In the message Luke recorded, Yeshua is echoing the teachings of the Prophets, that the sufferings of this world are tough but aren’t eternal, aren’t the way things should be.
God hasn’t overlooked or forgotten the plight of the physically poor, hungry, grieved or persecuted.
The focus on the physical, king among the people tone of Luke’s message has prompted some interpreters to see the fulfillment of the Suffering Servant imagery revealed in the Prophets. Isaiah 53 is not the only picture of the suffering servant.
Matthew’s record doesn’t have woes as part of the his recording of the long message in chapters 5–7.
Yeshua, like the prophets before Him, railed against those who hypocritically getting accolades for piety in the present while storing up wickedness.
Matthew records Yeshua’s “woes” against certain Pharisees is leveled in Matthew 23, which is the chapter before Matthew 24, where Yeshua tells His disciples what will happen in the last days.
Let’s look at some Greek and Hebrew terms which will help us understand today’s reading.
* εὐλογητός eulogētos (G2128) is used in the Septuagint to translate ברוך barukh (H1288). This word, eulogētos, we usually see primarily in the English term, eulogy, which is a term that is usually used in the context of a funeral or a memorial service when you speak some last kind words about a deceased person.
* μακάριοι οἱ makarioi hoi (G3107) is used in Luke and Matthew for “blessed/happy are you.” Makarios appears 68 times in the Septuagint, usually to translate אשׁרי ashrei (H035), or “happiness.”
Uses of makarios in the Psalms sound similar to the “Beatitudes” (Middle English for “blessed”):
* “How blessed is he whose transgression is forgiven, Whose sin is covered!” (Psa. 32:1)
* “How blessed is the man who does not walk in the counsel of the wicked, Nor stand in the path of sinners, Nor sit in the seat of scoffers!” (Psa. 1:1)
This also is hungering after righteousness.
“Blessed is the man whom You chasten, O LORD, And whom You teach out of Your law; That You may grant him relief from the days of adversity, Until a pit is dug for the wicked.” (Psa. 94:12–13)
This may not sound like a “happy” situation, but it is.
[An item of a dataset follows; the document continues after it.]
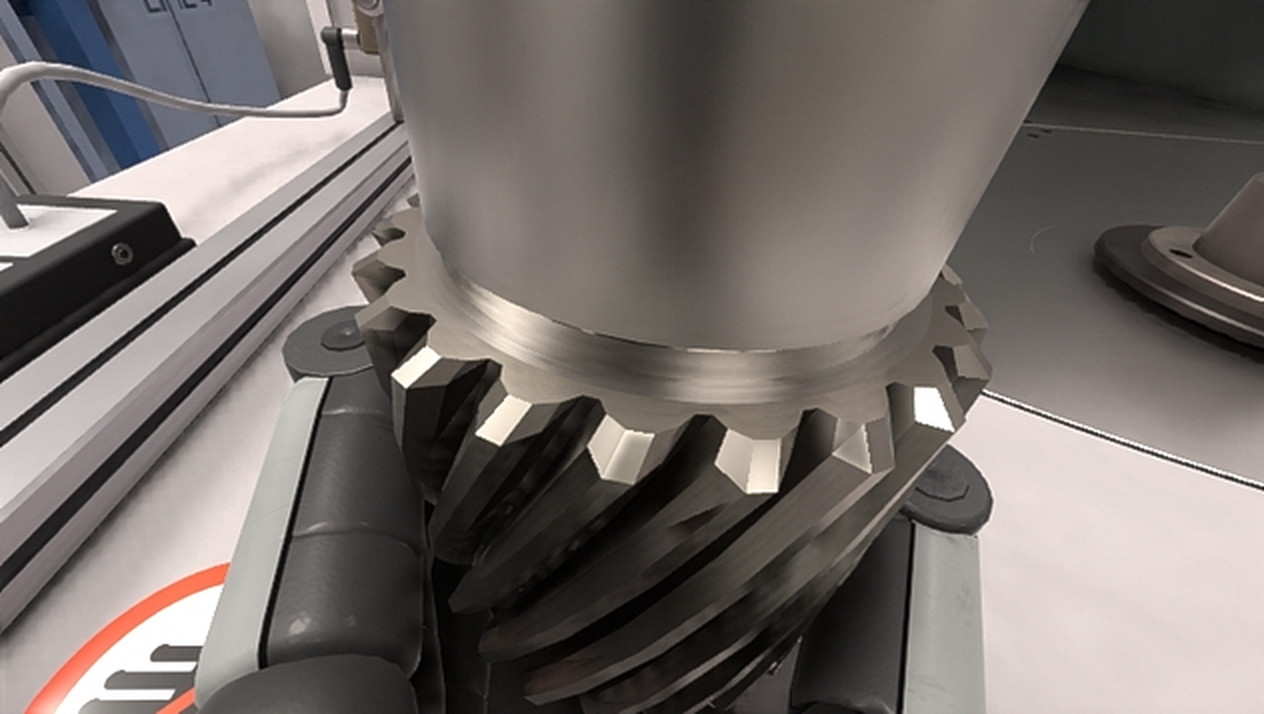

The moment of chastening is hard, and the adversity of life is difficult. However, “relief” comes from following the path of the LORD and not deviating toward paths that lead you to the “pit,” of destruction when the LORD finally brings the reign of misery because of wickedness to an end. It’s not a happy time to be chastened by it’s much better than the alternative of eternal death.